NCIIP: English Learners and the Every Student Succeeds Act (ESSA)

P. Pacheco/IRCThe Every Student Succeeds Act (ESSA) is the 2015 reauthorization of the 1965 Elementary and Secondary Education Act, aimed at ensuring equal access to high-quality education for all students in the United States. ESSA outlines federal policy in assessment and accountability, educational standards, teacher quality, program innovation, and other areas.

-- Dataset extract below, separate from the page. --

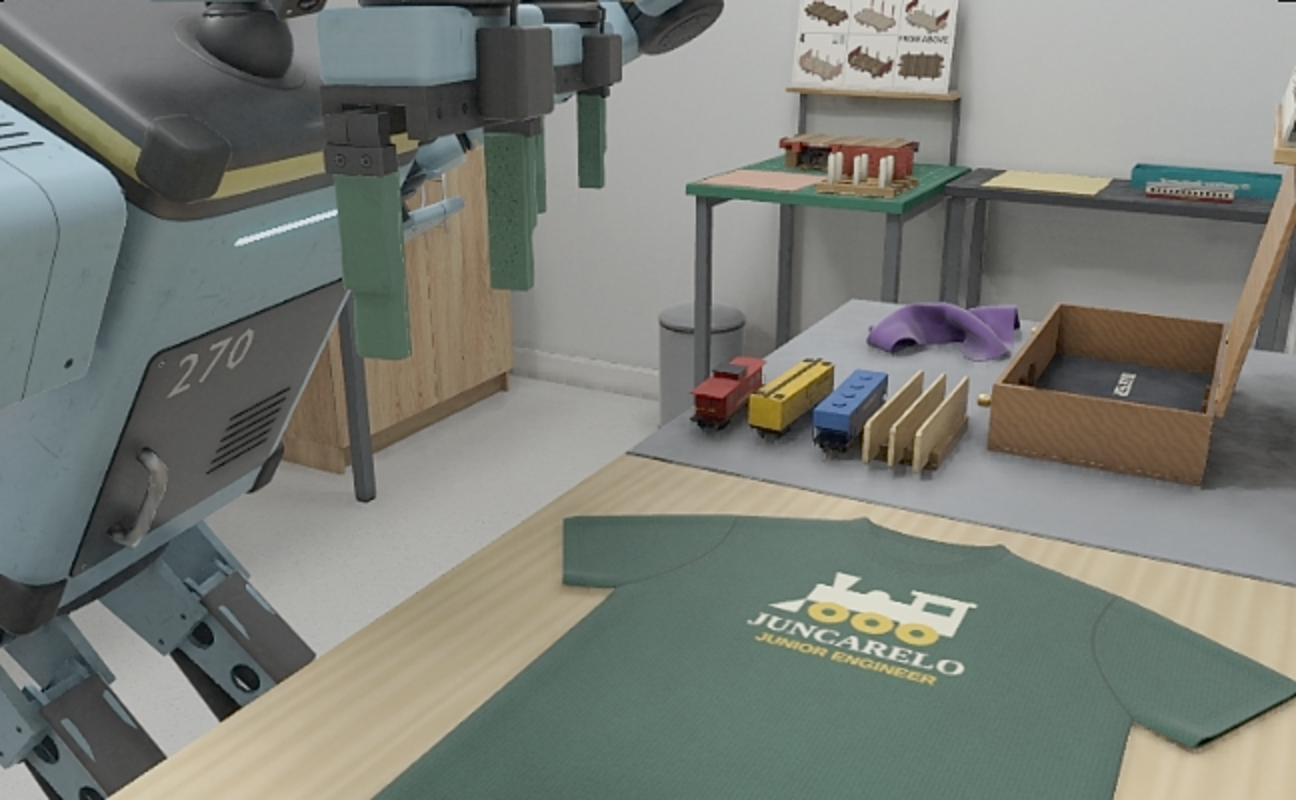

ESSA includes a number of new requirements for the education of English Learners (ELs), including standardized criteria for identifying EL students and inclusion of English proficiency as a measurement of school quality. Unlike its predecessor, the No Child Left Behind Act, ESSA pushes back to the states critical decisions such as how quickly schools must improve and how states can intervene with struggling districts. Shifting such decision-making to state governments—along with provisions within ESSA requiring stakeholder engagement—opens the door to wide variation in how states judge whether ELs are making satisfactory progress, at the same time that it creates new opportunities for community input into how important decisions related to ELs are made. The National Center on Immigrant Integration Policy is working with the National Partnership to Improve PreK-12 Success for Immigrant Children and Youth (for more click here), and the resources on this page can help inform discussions about ways to improve the quality of education provided to EL children and youth.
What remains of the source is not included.